The sewing was never a labor of love, just a means to an end. After finally finishing my BS after divorce, I spent 15 years concentrating on family and work. I built a great career in IT and by 2001 was running the entire website at xerox.com. I somehow contracted Lyme disease and my health went downhill the year I turned 40. After a long 5 years battling this illness I was fully disabled, had survived the failure of several organs and was left with neurological damage.

It is in my disability and inability to work, combined with my older two sons leaving home for the military that spurred me to find a hobby. I read a lot, gardened when I could but basically did nothing because I was in so much pain. After a neurosurgery, the headache pain was gone. It was a life changing moment...no pain. I have other pain but now I was able to do things.

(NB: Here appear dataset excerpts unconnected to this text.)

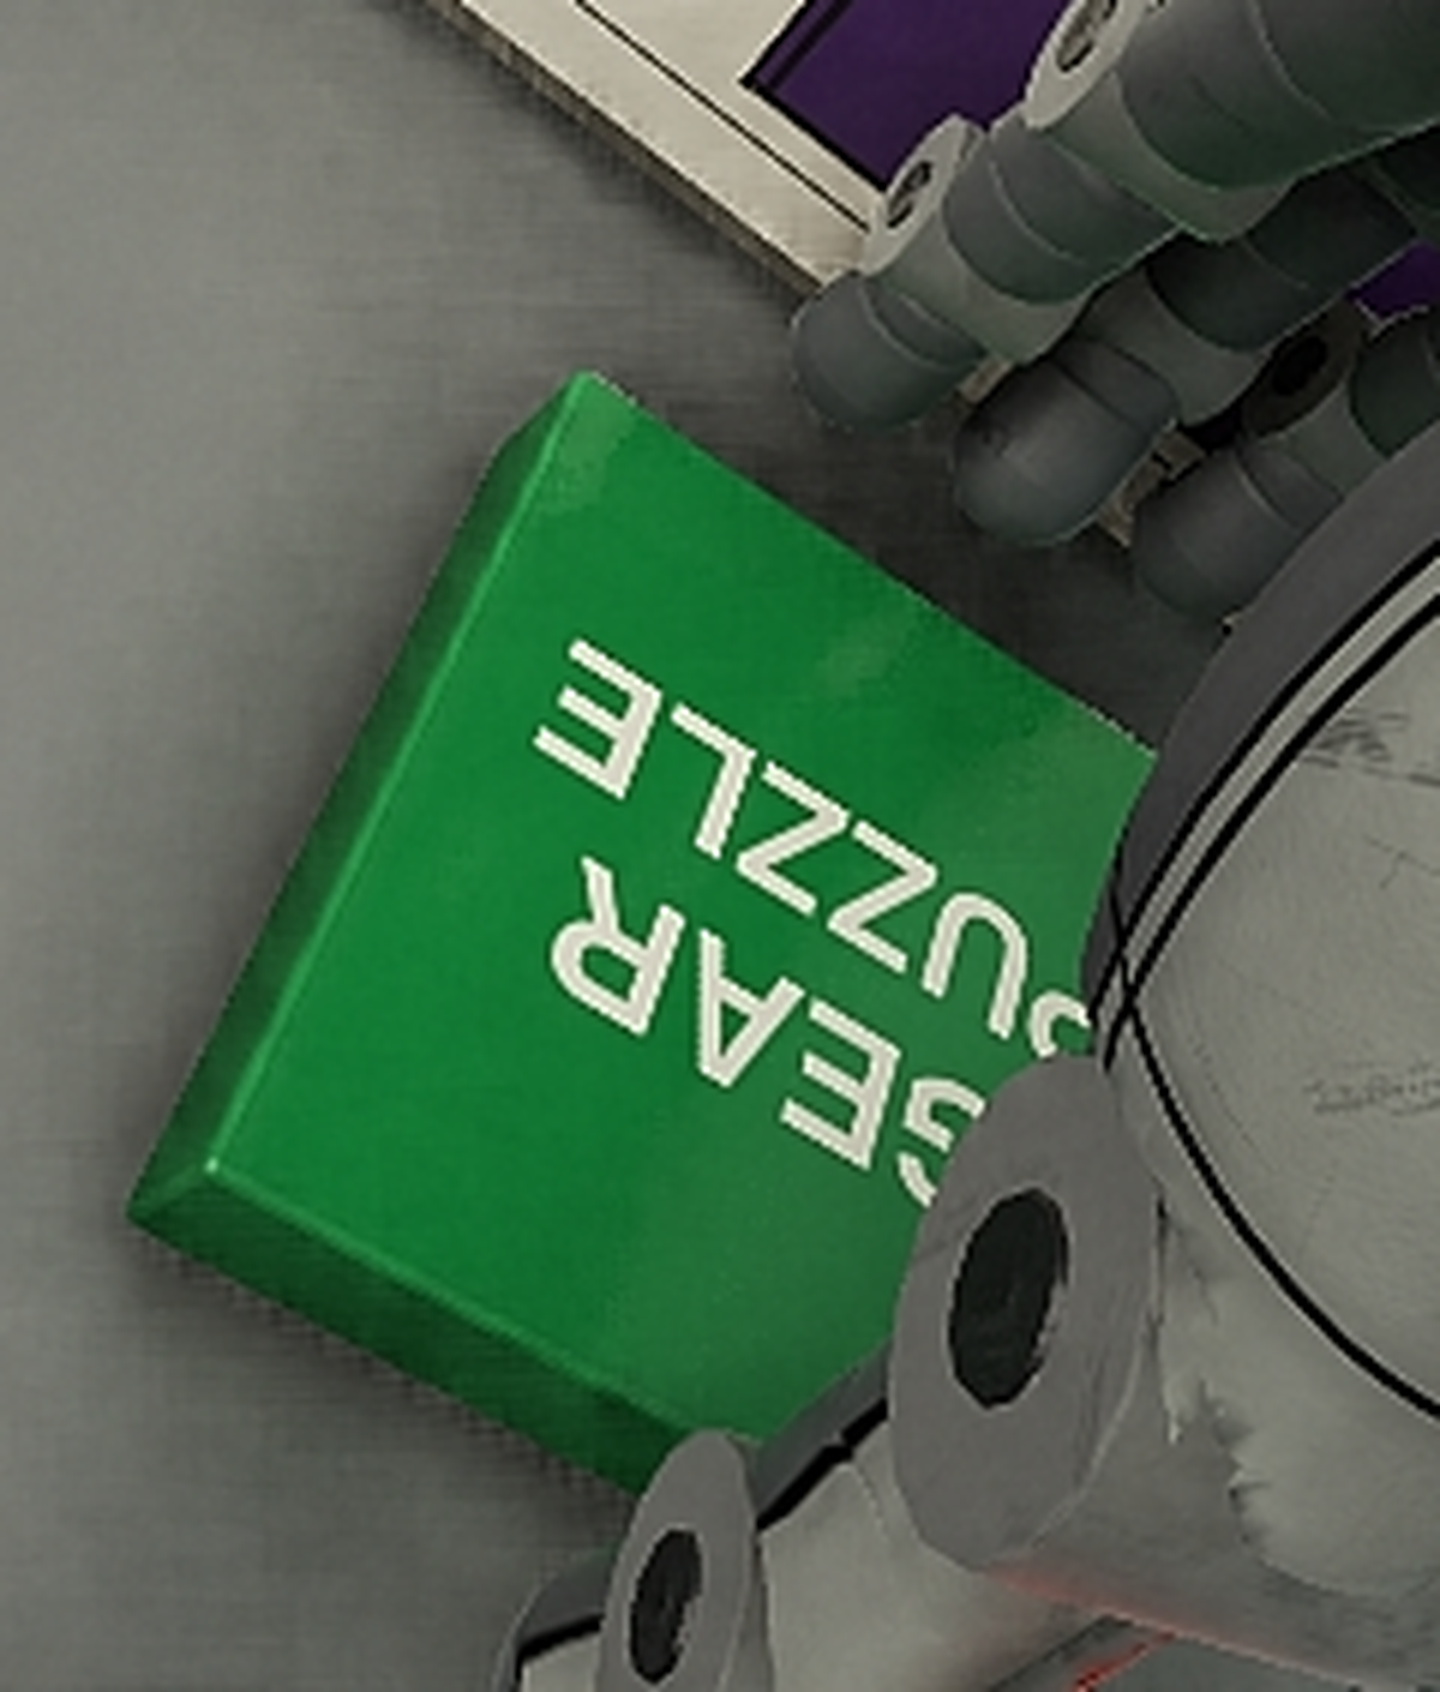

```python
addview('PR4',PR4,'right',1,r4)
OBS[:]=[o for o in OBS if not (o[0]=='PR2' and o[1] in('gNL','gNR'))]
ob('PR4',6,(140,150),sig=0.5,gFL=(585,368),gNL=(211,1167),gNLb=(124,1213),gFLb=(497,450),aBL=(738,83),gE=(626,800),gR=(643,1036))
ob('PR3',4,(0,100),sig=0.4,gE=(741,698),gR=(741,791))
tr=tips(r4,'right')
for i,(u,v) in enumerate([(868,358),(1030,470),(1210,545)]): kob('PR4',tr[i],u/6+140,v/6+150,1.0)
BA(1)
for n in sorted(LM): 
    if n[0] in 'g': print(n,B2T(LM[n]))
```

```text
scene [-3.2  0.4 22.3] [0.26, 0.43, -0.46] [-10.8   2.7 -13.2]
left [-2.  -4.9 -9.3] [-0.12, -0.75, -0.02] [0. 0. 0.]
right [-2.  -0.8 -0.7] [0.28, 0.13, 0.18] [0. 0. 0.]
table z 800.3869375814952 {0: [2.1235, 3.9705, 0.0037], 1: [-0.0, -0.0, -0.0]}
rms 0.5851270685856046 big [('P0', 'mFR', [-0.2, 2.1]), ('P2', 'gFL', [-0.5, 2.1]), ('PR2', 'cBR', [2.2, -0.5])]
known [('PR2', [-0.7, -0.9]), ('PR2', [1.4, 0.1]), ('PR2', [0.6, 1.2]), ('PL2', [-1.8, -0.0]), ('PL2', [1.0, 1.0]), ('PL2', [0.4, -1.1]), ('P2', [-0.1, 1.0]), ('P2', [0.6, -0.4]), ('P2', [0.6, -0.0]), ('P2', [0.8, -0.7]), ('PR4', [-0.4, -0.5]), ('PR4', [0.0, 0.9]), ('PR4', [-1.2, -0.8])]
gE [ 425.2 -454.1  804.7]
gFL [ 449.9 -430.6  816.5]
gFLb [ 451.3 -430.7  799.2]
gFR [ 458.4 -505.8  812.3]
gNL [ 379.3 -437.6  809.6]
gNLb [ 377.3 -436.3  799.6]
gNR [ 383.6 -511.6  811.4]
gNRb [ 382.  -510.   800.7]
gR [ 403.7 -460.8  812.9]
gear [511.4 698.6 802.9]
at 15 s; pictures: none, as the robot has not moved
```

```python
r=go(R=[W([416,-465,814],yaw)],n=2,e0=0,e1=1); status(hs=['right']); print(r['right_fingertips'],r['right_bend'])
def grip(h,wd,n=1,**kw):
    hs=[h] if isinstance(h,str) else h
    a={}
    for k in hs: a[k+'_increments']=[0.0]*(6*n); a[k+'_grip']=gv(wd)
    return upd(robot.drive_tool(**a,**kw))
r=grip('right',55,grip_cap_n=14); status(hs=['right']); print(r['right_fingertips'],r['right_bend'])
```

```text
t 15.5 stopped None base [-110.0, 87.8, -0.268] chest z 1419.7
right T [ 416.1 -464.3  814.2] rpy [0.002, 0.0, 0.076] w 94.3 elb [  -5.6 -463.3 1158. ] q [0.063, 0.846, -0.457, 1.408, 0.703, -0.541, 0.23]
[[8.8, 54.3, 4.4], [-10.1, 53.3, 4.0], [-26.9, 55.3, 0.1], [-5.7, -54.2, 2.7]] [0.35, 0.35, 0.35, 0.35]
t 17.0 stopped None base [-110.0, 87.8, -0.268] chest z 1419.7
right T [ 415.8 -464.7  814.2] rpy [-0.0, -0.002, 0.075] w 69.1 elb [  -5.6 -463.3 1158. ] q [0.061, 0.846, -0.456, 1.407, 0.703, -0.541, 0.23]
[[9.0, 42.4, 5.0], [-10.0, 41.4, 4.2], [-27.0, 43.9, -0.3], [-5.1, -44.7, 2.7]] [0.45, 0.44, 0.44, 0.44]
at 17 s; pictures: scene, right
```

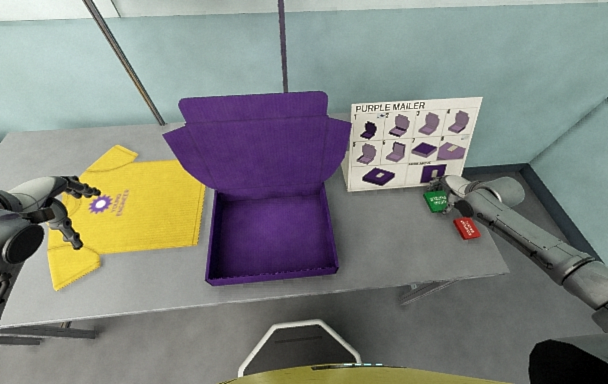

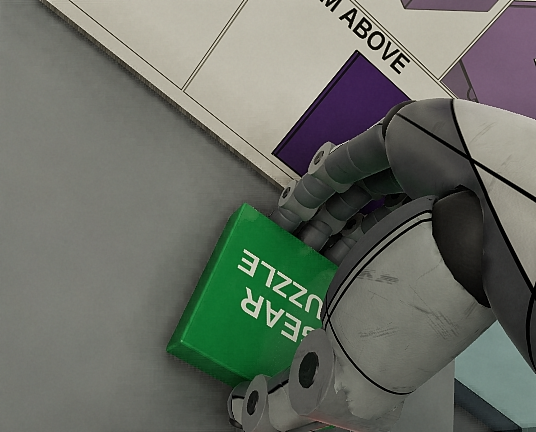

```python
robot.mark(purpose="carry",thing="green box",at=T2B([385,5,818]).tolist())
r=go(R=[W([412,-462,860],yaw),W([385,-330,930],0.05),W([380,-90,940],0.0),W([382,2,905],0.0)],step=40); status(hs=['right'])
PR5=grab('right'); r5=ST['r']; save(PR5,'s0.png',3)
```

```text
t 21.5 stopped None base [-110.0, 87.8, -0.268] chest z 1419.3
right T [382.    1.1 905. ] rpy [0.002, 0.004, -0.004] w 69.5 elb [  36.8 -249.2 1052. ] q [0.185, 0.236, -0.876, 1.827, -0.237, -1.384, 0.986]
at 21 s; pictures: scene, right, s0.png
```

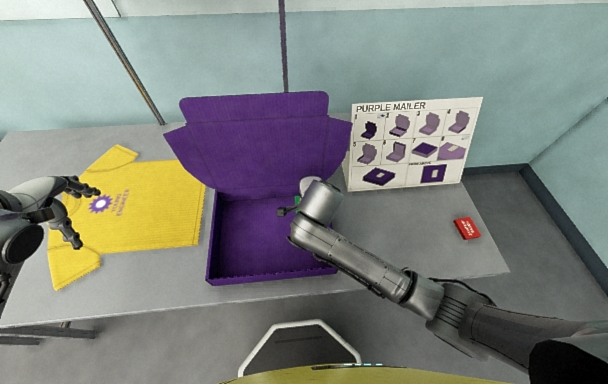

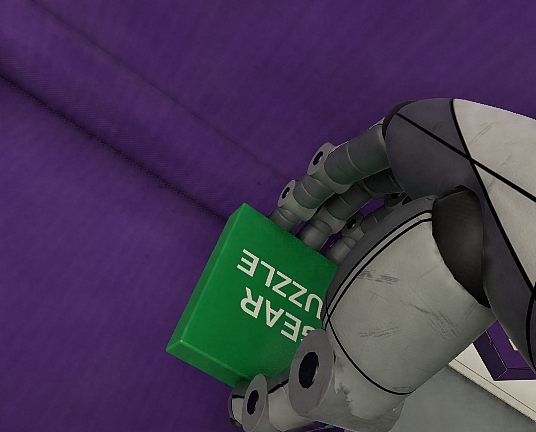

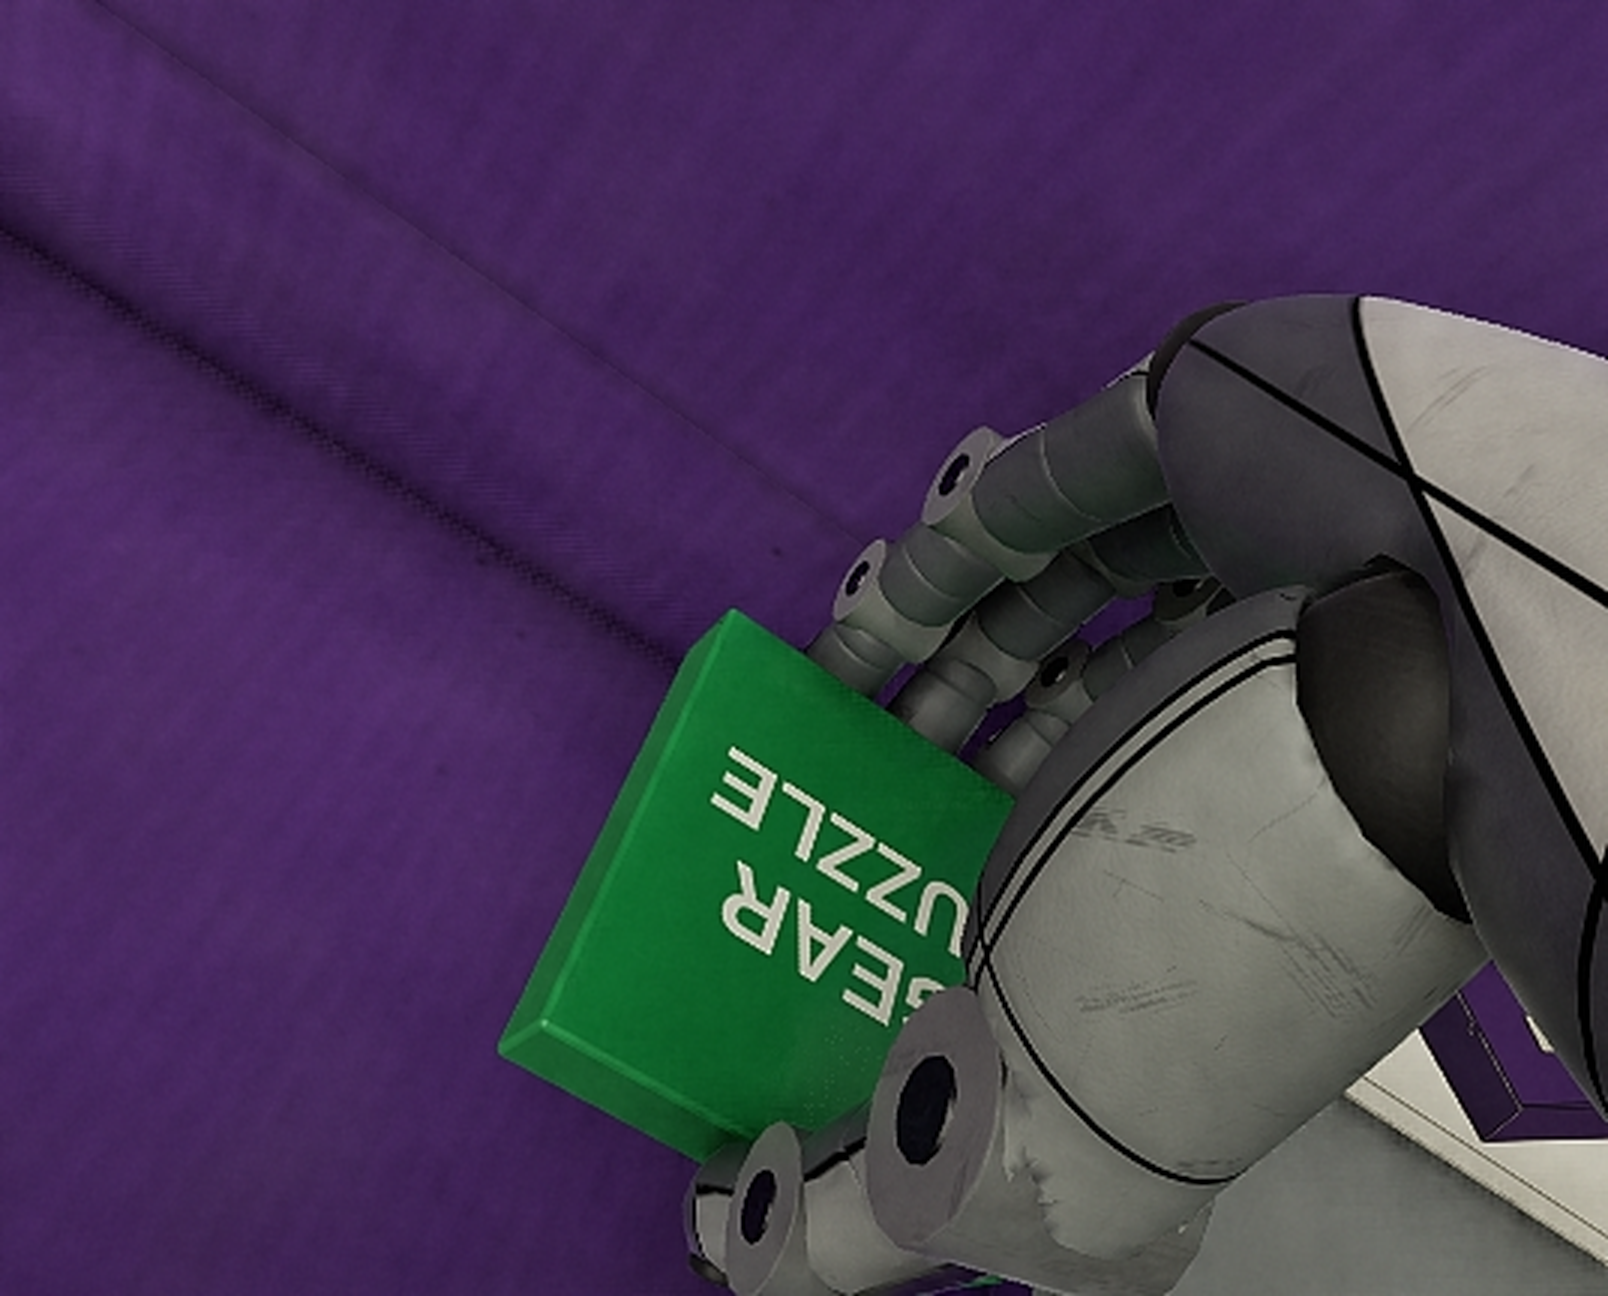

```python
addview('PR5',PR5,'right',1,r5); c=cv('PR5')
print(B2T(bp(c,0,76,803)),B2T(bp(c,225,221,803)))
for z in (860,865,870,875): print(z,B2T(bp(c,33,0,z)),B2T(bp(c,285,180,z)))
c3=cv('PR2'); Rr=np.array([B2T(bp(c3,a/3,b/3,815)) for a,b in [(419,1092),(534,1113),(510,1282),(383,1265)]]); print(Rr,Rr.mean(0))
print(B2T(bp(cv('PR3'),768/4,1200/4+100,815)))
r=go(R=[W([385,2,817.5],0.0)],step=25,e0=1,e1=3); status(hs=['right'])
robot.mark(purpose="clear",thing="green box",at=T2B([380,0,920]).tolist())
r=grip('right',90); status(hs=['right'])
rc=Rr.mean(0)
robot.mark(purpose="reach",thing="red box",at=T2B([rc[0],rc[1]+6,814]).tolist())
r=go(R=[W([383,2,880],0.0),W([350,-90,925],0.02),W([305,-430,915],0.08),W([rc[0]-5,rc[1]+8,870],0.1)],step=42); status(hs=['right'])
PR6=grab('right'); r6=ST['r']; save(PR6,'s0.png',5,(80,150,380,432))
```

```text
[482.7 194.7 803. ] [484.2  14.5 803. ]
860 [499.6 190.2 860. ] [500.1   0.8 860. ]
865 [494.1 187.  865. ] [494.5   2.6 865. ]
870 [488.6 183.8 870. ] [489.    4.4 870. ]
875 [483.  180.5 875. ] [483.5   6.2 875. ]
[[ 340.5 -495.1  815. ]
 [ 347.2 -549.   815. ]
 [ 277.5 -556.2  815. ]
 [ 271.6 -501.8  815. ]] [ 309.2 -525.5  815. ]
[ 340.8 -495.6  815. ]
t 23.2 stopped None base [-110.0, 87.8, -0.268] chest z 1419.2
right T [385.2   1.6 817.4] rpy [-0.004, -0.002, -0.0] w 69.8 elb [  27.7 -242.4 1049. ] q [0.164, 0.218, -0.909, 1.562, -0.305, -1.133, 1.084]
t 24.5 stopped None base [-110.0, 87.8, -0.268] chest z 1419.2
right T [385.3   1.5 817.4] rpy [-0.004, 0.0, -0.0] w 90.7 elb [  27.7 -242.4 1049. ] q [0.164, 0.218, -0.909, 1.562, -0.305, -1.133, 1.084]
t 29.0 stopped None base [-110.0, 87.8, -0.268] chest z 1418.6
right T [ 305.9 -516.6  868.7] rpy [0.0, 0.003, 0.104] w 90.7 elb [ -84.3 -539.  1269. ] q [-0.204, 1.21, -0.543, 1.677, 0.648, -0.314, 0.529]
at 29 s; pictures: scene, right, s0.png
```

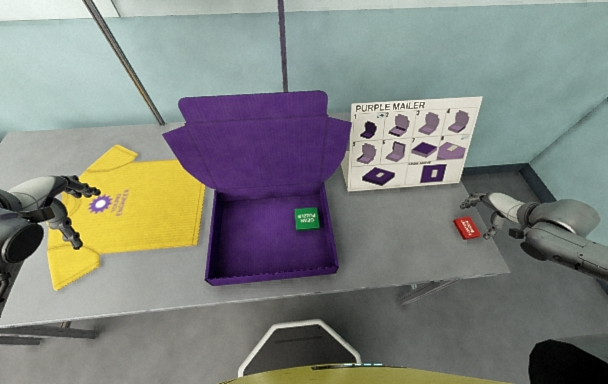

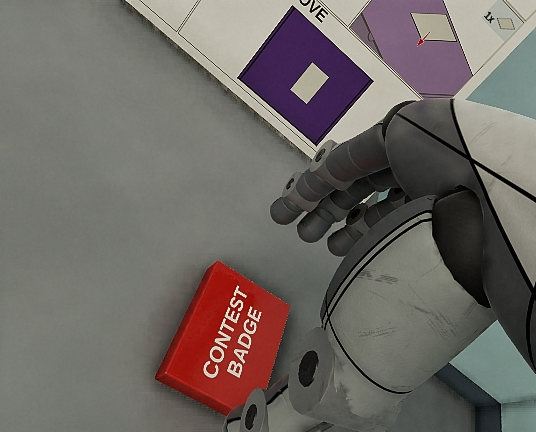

My mother took up quilting after my beloved grandmother died. Her goal was to make a quilt for each of her 12 grandchildren before she died. 2 years ago when I accompanied Mom to a local quilt show I was quite smitten by the artistic quilts. I made a deal w/Mom right there: if I help you, can we make a quilt together for my king size bed? She agreed and I bought $200 worth of lovely fabrics on sale at that show. Over the next three months Mom and I spent quality time in her studio making my quilt.

After it was done I admired my handiwork and decided I wanted to do it more. So I quilted. There began a love of fabric, fibers, art, and creating things. It's only been two years but the process of creating is soothing and exciting all at the same time. It is a huge high for me when I make something for someone and they LOVE it. I feel like I've touched their life in a positive way. It is very satisfying.

Jeannie said...

I was one of those whose Grandmother introduced her. I went with her to pick out fabric and yarns. She never had empty hands and I learned by example. My mother didn't understand the attraction. I loved spending weekends with Gram and our last outing together was to pick up yarn to make my brother a cap. She died with it half done. I finished it for her and him 20 years later and thought of her and thanked her with every knitted stitch.

Judy Sall Fiber Art said...

I can trace my love of creating back to a very young age... I loved to fingerpaint, make holiday decorations, cut doll clothes from scraps of fabric. I did have difficulty with traditional sewing (two horrid sewing classes in school ruined that for me!) But I learned to do basic sewing years later to make curtains. I got into tie-dye in 1998, and have been dyeing ever since, but also got into surface design techniques in 2007, so that led to art quilts and other fiber arts... meanwhile, I decided to try knitting a little over a year ago (partly because I was inspired by your photos!) and now I don't feel complete unless I have a knitting project going. Both grandmas were tactile (knitting, crocheting, quilting), and my mom and step-mom both sewed and knitted. All I know is, the creative process makes my heart beat a little faster, and it's been a treasured part of my life that I never tire of!